IRS Loses Lawsuit Challenging Authority to Regulate Tax Preparers

In a stunning blow to the Internal Revenue Service’s efforts to regulate the tax preparation profession, a federal judge struck down the IRS’s licensing requirements for tax preparers on Friday, including testing and continuing education.

Three independent tax preparers—Sabina Loving of Chicago, John Gambino of Hoboken, N.J., and Elmer Kilian of Eagle, Wisc.—joined forces with the Institute for Justice, a libertarian public interest law firm, in filing suit against the IRS in the U.S. District Court for the District of Columbia.

U.S. District Court Judge James E. Boasberg ruled against the IRS and in favor of the tax preparers in enjoining the agency against enforcing its Registered Tax Return Preparer requirements.

“Today’s ruling is a victory for hundreds of thousands of tax preparers across the country and the tens of millions of taxpayers who rely on them to prepare their taxes,” said lead attorney Dan Alban. “This was an unlawful power grab by one of the most powerful federal agencies and thankfully the court stopped the IRS dead in its tracks. The court ruled today that Congress never gave the IRS the authority to license tax preparers, and the IRS can’t give itself that power.”

The opinion is available online at http://www.ij.org/images/pdf_folder/economic_liberty/irs_tax_preparers/irs-opinion-1-18-13.pdf. The court enjoined the IRS from enforcing its new licensing scheme for tax preparers. The ruling does not affect CPAs, Enrolled Agents and tax attorneys, who were exempted from the RTRP regime as they are already regulated under Circular 230 requirements.

“Through these regulations, the IRS set itself up as king and sought to license hundreds of thousands of tax preparers without being authorized to so do under the law,” said Institute for Justice senior attorney Scott Bullock. “But as Judge Boasberg noted, under our system of law, ‘statutory text is king.’”

Former IRS Commissioner Doug Shulman made tax preparer regulation a priority, aiming to root out tax preparers who were unqualified, filed fraudulent refund claims and even cheated clients, with the further goal of improving tax compliance. Shulman ended his term last November and is now a guest scholar at the Washington, D.C., think tank, the Brookings Institution.

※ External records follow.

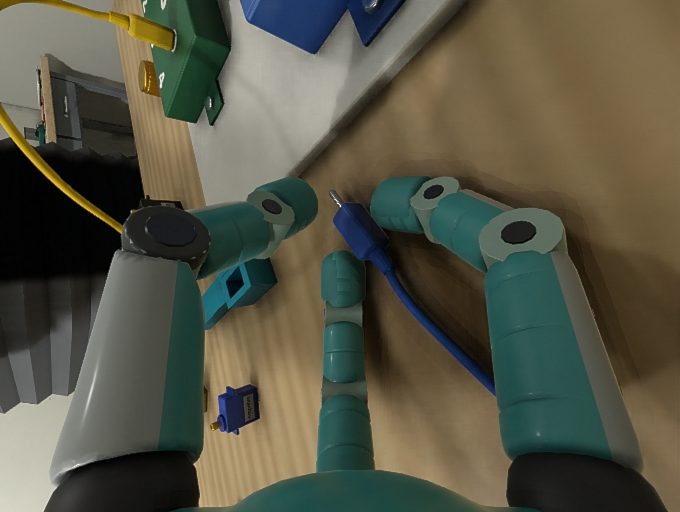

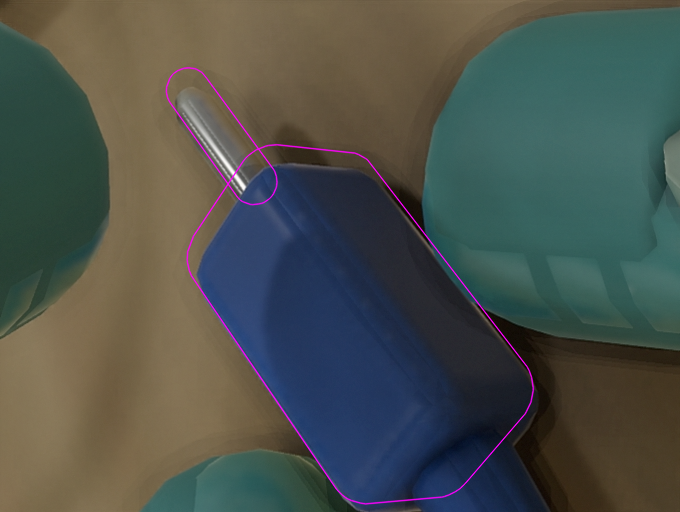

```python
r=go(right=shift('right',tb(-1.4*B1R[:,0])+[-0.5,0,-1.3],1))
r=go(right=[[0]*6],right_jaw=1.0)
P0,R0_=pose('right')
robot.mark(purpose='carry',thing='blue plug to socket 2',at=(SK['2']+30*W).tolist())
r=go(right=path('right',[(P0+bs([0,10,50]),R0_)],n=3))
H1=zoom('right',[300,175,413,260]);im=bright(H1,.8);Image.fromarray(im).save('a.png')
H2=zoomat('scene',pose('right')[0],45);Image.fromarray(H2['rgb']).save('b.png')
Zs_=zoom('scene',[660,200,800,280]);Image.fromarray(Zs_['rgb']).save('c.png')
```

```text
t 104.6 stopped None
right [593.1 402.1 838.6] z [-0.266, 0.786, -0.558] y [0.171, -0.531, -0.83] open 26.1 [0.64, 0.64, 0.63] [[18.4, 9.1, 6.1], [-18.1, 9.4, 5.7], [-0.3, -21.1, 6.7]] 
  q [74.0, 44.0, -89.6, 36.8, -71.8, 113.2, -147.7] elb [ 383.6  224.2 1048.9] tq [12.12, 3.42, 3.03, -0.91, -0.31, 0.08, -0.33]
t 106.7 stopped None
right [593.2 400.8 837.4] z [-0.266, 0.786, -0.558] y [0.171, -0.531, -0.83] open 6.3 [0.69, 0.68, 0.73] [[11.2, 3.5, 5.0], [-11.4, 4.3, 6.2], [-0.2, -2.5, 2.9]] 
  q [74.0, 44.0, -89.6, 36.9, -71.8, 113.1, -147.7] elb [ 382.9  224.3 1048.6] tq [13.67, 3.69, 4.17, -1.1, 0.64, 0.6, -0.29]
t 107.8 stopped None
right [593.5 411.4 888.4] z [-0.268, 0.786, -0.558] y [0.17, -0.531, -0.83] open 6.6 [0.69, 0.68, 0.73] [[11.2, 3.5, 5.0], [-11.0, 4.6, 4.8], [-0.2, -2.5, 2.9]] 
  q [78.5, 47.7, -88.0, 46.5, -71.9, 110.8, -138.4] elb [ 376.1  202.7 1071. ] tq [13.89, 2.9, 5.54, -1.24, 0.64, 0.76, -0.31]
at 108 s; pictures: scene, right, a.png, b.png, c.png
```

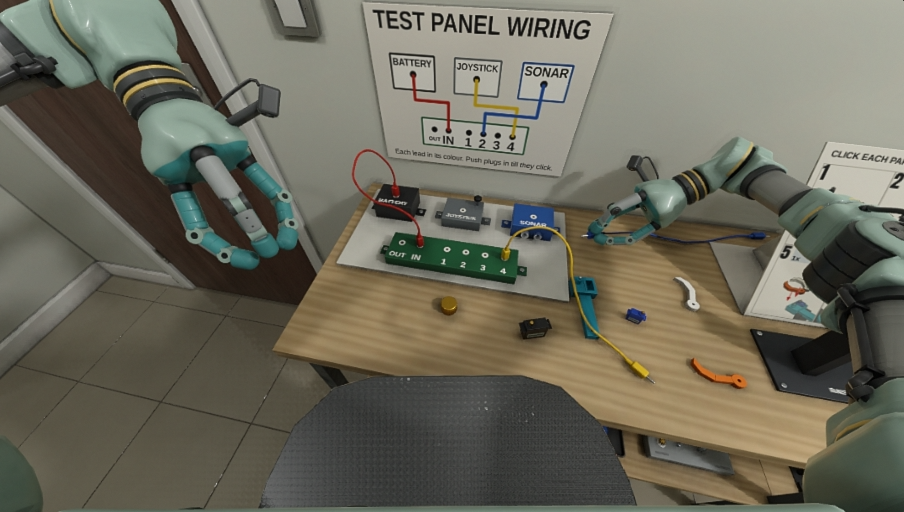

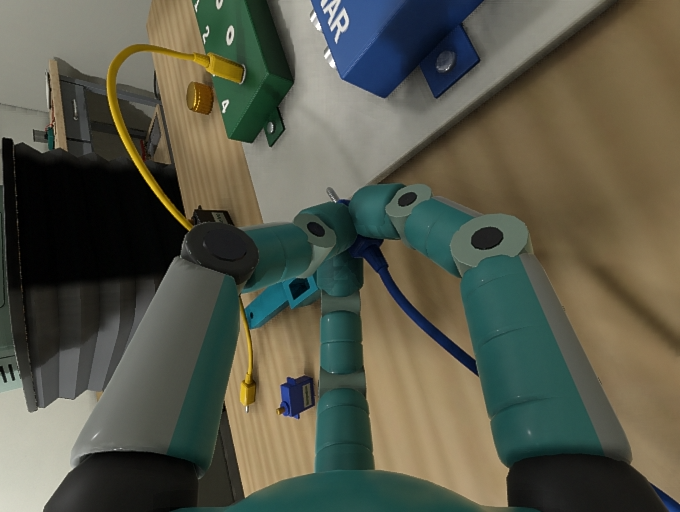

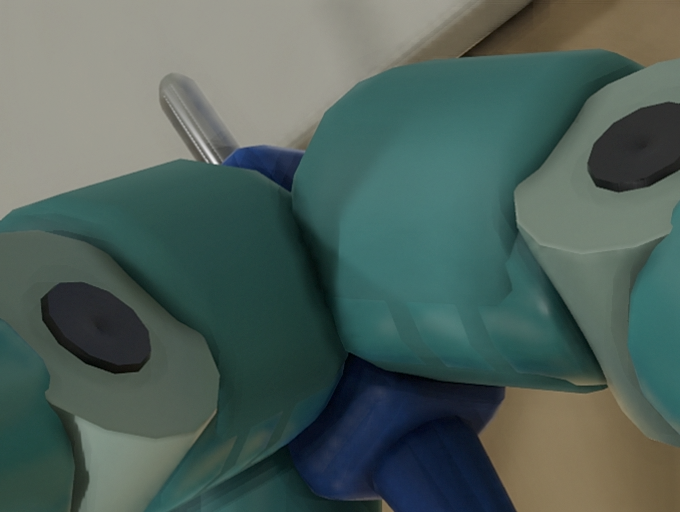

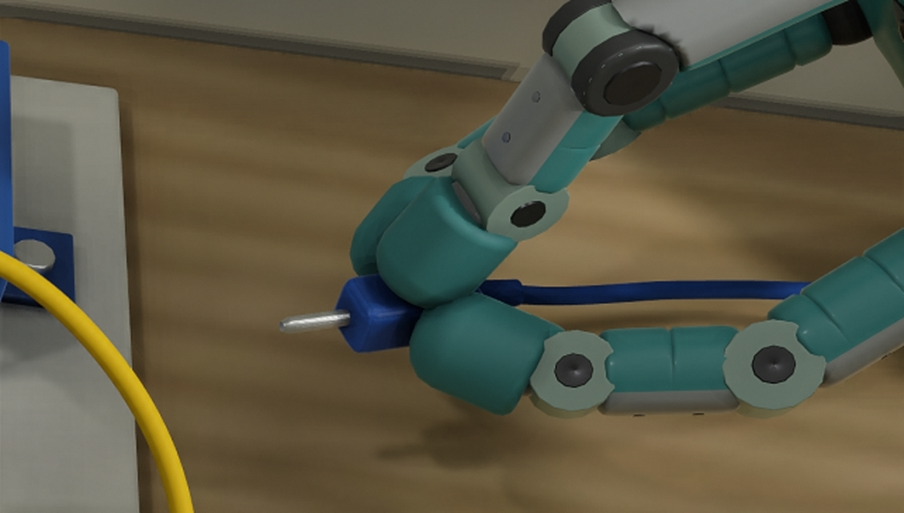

His successor, IRS Acting Commissioner Steven T. Miller will now have to deal with the fallout from the lawsuit.

Boasberg recognized that the IRS recently did a “flip-flop” with regard to its ability to license tax preparers, the Institute for Justice noted, declaring for years it did not have the authority to do so but only recently claiming that it did have that power.

The IRS can appeal the ruling to the U.S. Court of Appeals for the District of Columbia Circuit. The IRS had no immediate comment on the ruling, according to IRS spokesman Dean Patterson.

“They may very well appeal, but the District Court ruled that the IRS is enjoined from enforcing the RTRP licensing regulations,” said Alban. “Assuming the ruling stands, tax preparers no longer are going to need to comply with the IRS licensing requirements. It returns things to the way they were before the IRS passed those regulations in the first place. No longer do you have to get the IRS’s permission to work as a tax return preparer.”

He noted that the IRS’s continuing education requirements only just went into effect on January 1. “The timing on this really couldn’t have been any better,” said Alban. “Tax preparers should be able to prepare tax returns in this 2013 tax season without getting permission from the IRS. Tens of thousands of tax preparers who would have otherwise been put out of business, including two of our clients, can now continue to prepare returns.”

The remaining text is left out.